The medical device industry used its annual confab in Boston to express optimism that the votes are there in the U.S. Senate for a repeal of the medical device tax.
Leaders of the medical device industry expressed confidence last week that the votes are there in the U.S. Senate for a full repeal of the medical device tax, slated to go into effect in January 2013.
"At the moment, I'm still betting that the tax will be repealed," B.Braun Medical CEO Caroll Neubauer told audience members at the AdvaMed 2012 conference in Boston. "We have a bill in the U.S. Senate, which if it gets to the floor would pass. It would get 53 or 54 votes from outspoken senators, including Democrats, who are going to vote for it.

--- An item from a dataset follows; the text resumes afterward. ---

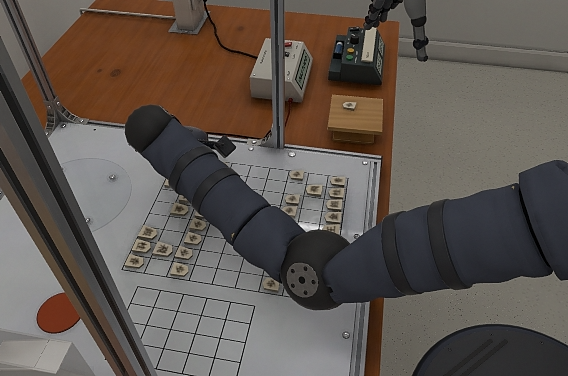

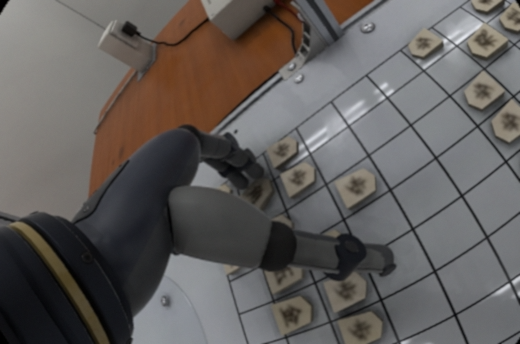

"It's the Senate majority leader [Harry Reid (D-Nev.)] and the chairman of the Senate Finance Committee [Sen. Max Baucus (D-Mont.)] who are not letting it get to the floor," he added.
Neubauer's confidence was echoed by other leading voices of the medtech industry in Boston, including AdvaMed CEO Stephen Ubl, who told reporters that the industry has seen "considerable Senate support for the repeal, and it seems to be growing," Ubl said.
While those comments could be construed as the industry putting on a brave face, there is little doubt that the issue continues to gain traction in the press.
A recent editorial in the Wall Street Journal penned by former Sen. Evan Bayh (D-Ind.), calling for a repeal of the tax, was considered by many as a good sign that there is bipartisan support for the repeal.
The former Indiana governor, who's now doing some lawyering for medical device companies for the Washington, D.C., firm McGuire Woods, urged his former Senate colleagues to repeal the medical device tax.